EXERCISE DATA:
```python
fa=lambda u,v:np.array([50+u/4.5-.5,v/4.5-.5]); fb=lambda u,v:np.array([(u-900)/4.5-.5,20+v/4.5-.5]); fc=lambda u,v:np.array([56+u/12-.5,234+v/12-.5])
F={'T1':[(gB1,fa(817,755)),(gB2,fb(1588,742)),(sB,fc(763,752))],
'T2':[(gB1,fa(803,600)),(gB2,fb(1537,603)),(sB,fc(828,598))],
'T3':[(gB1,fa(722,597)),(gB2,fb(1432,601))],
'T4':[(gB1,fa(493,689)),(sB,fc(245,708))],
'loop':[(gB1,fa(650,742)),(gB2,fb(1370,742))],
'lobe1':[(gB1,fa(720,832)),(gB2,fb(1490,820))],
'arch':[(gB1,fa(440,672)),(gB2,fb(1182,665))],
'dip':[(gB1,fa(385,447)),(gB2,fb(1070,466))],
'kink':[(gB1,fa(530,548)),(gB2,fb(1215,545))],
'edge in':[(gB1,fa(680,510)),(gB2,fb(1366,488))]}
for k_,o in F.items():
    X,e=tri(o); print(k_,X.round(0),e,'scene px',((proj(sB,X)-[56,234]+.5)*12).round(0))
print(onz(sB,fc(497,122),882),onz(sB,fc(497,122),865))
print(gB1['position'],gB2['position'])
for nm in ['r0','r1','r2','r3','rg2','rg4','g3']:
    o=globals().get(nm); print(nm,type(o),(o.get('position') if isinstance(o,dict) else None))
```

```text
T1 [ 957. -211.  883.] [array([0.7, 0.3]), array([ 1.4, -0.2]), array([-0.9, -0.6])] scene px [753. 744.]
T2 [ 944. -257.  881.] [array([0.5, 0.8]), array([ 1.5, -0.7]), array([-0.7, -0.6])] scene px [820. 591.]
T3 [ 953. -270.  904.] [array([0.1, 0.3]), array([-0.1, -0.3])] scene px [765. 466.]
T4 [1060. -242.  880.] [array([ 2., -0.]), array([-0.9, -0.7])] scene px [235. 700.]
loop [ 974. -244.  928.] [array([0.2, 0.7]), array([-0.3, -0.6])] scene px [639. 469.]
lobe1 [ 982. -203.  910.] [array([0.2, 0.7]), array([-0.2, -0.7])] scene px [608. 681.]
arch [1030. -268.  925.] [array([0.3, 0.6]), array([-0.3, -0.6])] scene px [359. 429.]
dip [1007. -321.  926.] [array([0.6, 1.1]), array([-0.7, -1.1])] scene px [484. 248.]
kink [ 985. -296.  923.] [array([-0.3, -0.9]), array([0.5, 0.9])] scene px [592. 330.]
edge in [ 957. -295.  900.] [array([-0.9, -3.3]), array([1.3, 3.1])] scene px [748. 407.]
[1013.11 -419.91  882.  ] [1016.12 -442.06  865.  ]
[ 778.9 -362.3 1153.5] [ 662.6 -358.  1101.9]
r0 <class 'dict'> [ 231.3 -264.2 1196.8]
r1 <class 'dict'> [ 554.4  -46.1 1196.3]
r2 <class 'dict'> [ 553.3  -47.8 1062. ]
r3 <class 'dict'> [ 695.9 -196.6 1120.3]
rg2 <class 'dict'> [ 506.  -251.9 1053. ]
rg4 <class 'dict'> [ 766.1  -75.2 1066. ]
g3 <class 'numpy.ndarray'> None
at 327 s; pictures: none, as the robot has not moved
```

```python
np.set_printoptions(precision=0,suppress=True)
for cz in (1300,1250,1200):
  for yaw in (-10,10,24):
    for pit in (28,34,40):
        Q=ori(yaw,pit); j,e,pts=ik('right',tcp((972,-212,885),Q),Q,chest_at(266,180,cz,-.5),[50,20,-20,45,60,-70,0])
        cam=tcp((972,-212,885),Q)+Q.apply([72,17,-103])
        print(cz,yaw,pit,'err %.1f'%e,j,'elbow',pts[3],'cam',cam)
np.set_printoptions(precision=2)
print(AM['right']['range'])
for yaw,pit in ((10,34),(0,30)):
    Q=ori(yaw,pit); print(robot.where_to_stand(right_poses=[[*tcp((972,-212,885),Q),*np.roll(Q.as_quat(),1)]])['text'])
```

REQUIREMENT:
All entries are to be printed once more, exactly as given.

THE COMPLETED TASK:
```python
fa=lambda u,v:np.array([50+u/4.5-.5,v/4.5-.5]); fb=lambda u,v:np.array([(u-900)/4.5-.5,20+v/4.5-.5]); fc=lambda u,v:np.array([56+u/12-.5,234+v/12-.5])
F={'T1':[(gB1,fa(817,755)),(gB2,fb(1588,742)),(sB,fc(763,752))],
'T2':[(gB1,fa(803,600)),(gB2,fb(1537,603)),(sB,fc(828,598))],
'T3':[(gB1,fa(722,597)),(gB2,fb(1432,601))],
'T4':[(gB1,fa(493,689)),(sB,fc(245,708))],
'loop':[(gB1,fa(650,742)),(gB2,fb(1370,742))],
'lobe1':[(gB1,fa(720,832)),(gB2,fb(1490,820))],
'arch':[(gB1,fa(440,672)),(gB2,fb(1182,665))],
'dip':[(gB1,fa(385,447)),(gB2,fb(1070,466))],
'kink':[(gB1,fa(530,548)),(gB2,fb(1215,545))],
'edge in':[(gB1,fa(680,510)),(gB2,fb(1366,488))]}
for k_,o in F.items():
    X,e=tri(o); print(k_,X.round(0),e,'scene px',((proj(sB,X)-[56,234]+.5)*12).round(0))
print(onz(sB,fc(497,122),882),onz(sB,fc(497,122),865))
print(gB1['position'],gB2['position'])
for nm in ['r0','r1','r2','r3','rg2','rg4','g3']:
    o=globals().get(nm); print(nm,type(o),(o.get('position') if isinstance(o,dict) else None))
```

```text
T1 [ 957. -211.  883.] [array([0.7, 0.3]), array([ 1.4, -0.2]), array([-0.9, -0.6])] scene px [753. 744.]
T2 [ 944. -257.  881.] [array([0.5, 0.8]), array([ 1.5, -0.7]), array([-0.7, -0.6])] scene px [820. 591.]
T3 [ 953. -270.  904.] [array([0.1, 0.3]), array([-0.1, -0.3])] scene px [765. 466.]
T4 [1060. -242.  880.] [array([ 2., -0.]), array([-0.9, -0.7])] scene px [235. 700.]
loop [ 974. -244.  928.] [array([0.2, 0.7]), array([-0.3, -0.6])] scene px [639. 469.]
lobe1 [ 982. -203.  910.] [array([0.2, 0.7]), array([-0.2, -0.7])] scene px [608. 681.]
arch [1030. -268.  925.] [array([0.3, 0.6]), array([-0.3, -0.6])] scene px [359. 429.]
dip [1007. -321.  926.] [array([0.6, 1.1]), array([-0.7, -1.1])] scene px [484. 248.]
kink [ 985. -296.  923.] [array([-0.3, -0.9]), array([0.5, 0.9])] scene px [592. 330.]
edge in [ 957. -295.  900.] [array([-0.9, -3.3]), array([1.3, 3.1])] scene px [748. 407.]
[1013.11 -419.91  882.  ] [1016.12 -442.06  865.  ]
[ 778.9 -362.3 1153.5] [ 662.6 -358.  1101.9]
r0 <class 'dict'> [ 231.3 -264.2 1196.8]
r1 <class 'dict'> [ 554.4  -46.1 1196.3]
r2 <class 'dict'> [ 553.3  -47.8 1062. ]
r3 <class 'dict'> [ 695.9 -196.6 1120.3]
rg2 <class 'dict'> [ 506.  -251.9 1053. ]
rg4 <class 'dict'> [ 766.1  -75.2 1066. ]
g3 <class 'numpy.ndarray'> None
at 327 s; pictures: none, as the robot has not moved
```

```python
np.set_printoptions(precision=0,suppress=True)
for cz in (1300,1250,1200):
  for yaw in (-10,10,24):
    for pit in (28,34,40):
        Q=ori(yaw,pit); j,e,pts=ik('right',tcp((972,-212,885),Q),Q,chest_at(266,180,cz,-.5),[50,20,-20,45,60,-70,0])
        cam=tcp((972,-212,885),Q)+Q.apply([72,17,-103])
        print(cz,yaw,pit,'err %.1f'%e,j,'elbow',pts[3],'cam',cam)
np.set_printoptions(precision=2)
print(AM['right']['range'])
for yaw,pit in ((10,34),(0,30)):
    Q=ori(yaw,pit); print(robot.where_to_stand(right_poses=[[*tcp((972,-212,885),Q),*np.roll(Q.as_quat(),1)]])['text'])
```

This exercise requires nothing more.